Summary Table of STL Containers
| Container Type | Container | Description |
|---|---|---|
| Sequence Container | vector | Dynamic array with random access |
| Sequence Container | deque | Double-ended queue, fast insertion/deletion at both ends |
| Sequence Container | list | Doubly linked list, fast insertion/deletion at any position |
| Associative Container | set | Stores unique, sorted elements |
| Associative Container | map | Key-value pairs with unique keys, sorted by key |
| Associative Container | multiset | Stores sorted elements, allows duplicates |
| Associative Container | unordered_map | Key-value pairs with unique keys, unordered |
| Container Adaptor | stack | Last-In-First-Out (LIFO) access |
| Container Adaptor | queue | First-In-First-Out (FIFO) access |
| Container Adaptor | priority_queue | Max-heap (or min-heap with custom comparator) |
Complete Example: Using Multiple Containers
This example combines vector, set, and map to demonstrate their respective strengths in storing and managing data.
#include <iostream>
#include <vector>
#include <set>
#include <map>
using namespace std;
int main() {
vector<int> numbers = {1, 2, 2, 3, 4, 5};
set<int> unique_numbers(numbers.begin(), numbers.end());
map<int, string> number_names = {{1, "One"}, {2, "Two"}, {3, "Three"}, {4, "Four"}, {5, "Five"}};
// Displaying vector elements
cout << "Vector elements: ";
for (int num : numbers) {
cout << num << " ";
}
cout << endl;
// Displaying set elements (unique and sorted)
cout << "Set elements: ";
for (int num : unique_numbers) {
cout << num << " ";
}
cout << endl;
// Displaying map elements (key-value pairs)

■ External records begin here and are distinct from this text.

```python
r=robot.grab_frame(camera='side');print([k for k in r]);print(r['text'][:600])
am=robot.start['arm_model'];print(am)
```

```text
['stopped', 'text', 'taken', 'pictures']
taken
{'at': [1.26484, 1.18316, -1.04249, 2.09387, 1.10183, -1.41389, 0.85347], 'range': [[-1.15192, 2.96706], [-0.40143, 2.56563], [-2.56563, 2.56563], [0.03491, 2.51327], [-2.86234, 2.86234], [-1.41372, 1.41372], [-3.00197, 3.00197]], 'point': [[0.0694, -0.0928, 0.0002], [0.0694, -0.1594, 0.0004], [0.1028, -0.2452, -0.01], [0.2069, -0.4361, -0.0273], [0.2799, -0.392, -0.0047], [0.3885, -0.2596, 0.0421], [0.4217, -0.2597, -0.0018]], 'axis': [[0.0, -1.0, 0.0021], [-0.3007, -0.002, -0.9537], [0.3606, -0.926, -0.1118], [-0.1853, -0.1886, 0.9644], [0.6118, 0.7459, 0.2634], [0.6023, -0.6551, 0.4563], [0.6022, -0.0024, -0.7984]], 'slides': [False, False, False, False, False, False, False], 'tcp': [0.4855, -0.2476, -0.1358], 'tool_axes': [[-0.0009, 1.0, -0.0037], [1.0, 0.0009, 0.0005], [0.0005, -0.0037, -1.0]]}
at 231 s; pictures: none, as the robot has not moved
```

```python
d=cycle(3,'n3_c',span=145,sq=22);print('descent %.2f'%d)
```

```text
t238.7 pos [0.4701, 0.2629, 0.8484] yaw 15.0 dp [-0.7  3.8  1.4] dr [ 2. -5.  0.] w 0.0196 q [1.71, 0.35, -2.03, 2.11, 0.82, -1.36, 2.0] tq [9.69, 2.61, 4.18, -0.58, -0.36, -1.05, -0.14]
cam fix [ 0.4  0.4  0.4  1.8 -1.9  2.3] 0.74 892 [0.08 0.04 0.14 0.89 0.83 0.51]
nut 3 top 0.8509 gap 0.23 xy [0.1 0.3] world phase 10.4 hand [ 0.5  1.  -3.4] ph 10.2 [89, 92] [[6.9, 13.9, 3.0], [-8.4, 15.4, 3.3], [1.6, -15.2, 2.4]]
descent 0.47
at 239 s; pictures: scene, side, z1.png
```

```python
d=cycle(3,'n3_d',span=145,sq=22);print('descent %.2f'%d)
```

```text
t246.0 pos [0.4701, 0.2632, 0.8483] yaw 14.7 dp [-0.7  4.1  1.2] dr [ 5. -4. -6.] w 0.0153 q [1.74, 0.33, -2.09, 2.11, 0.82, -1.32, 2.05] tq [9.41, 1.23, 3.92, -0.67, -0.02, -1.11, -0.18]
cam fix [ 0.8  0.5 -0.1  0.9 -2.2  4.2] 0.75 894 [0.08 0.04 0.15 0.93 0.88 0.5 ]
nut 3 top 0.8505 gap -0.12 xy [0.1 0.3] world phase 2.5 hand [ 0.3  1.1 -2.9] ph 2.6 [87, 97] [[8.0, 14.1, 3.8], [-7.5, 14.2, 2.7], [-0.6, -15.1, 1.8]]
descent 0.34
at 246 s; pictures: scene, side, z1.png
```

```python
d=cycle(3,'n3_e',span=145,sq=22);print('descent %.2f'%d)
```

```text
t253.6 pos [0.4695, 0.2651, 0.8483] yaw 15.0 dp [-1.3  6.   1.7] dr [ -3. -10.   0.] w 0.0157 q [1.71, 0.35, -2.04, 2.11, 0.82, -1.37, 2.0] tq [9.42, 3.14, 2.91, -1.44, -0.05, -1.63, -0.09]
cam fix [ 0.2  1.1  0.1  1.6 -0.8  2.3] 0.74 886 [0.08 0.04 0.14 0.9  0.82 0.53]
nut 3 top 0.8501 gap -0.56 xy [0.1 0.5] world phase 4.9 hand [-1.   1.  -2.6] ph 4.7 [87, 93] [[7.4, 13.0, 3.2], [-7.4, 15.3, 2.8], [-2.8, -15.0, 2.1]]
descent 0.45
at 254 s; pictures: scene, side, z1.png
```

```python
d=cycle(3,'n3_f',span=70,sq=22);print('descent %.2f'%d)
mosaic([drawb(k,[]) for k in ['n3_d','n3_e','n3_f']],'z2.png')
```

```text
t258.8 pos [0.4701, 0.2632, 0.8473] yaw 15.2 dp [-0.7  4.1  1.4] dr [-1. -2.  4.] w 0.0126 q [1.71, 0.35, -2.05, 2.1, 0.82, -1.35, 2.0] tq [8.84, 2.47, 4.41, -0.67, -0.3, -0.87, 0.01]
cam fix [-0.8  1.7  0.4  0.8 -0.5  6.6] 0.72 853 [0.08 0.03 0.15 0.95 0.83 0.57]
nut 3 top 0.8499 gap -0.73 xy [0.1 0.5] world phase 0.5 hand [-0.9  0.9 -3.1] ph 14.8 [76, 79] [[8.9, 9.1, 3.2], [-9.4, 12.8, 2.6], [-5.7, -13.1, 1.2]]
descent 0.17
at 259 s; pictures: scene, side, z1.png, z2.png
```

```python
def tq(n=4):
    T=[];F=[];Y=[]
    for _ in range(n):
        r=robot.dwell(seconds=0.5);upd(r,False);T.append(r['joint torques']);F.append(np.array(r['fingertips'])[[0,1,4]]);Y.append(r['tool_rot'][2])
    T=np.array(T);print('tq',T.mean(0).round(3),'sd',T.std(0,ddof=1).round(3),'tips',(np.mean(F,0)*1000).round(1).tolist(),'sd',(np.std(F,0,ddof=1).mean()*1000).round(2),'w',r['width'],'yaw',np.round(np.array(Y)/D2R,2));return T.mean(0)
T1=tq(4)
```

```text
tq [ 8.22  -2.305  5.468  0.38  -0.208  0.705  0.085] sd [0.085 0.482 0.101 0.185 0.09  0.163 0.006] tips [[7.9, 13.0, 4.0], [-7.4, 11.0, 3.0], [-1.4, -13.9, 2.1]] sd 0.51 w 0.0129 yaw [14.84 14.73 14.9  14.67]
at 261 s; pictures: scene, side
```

cout << "Map elements:" << endl;
for (const auto& pair : number_names) {
cout << pair.first << ": " << pair.second << endl;
}
return 0;
}
Sample Output:
Vector elements: 1 2 2 3 4 5 Set elements: 1 2 3 4 5 Map elements: 1: One 2: Two 3: Three 4: Four 5: Five
Key Takeaways
- STL Containers provide various options for storing and managing data effectively.
- Choose sequence containers (vector, deque, list) for linear storage, associative containers (set, map, unordered_map) for key-based storage, and container adaptors (stack, queue) for special access patterns.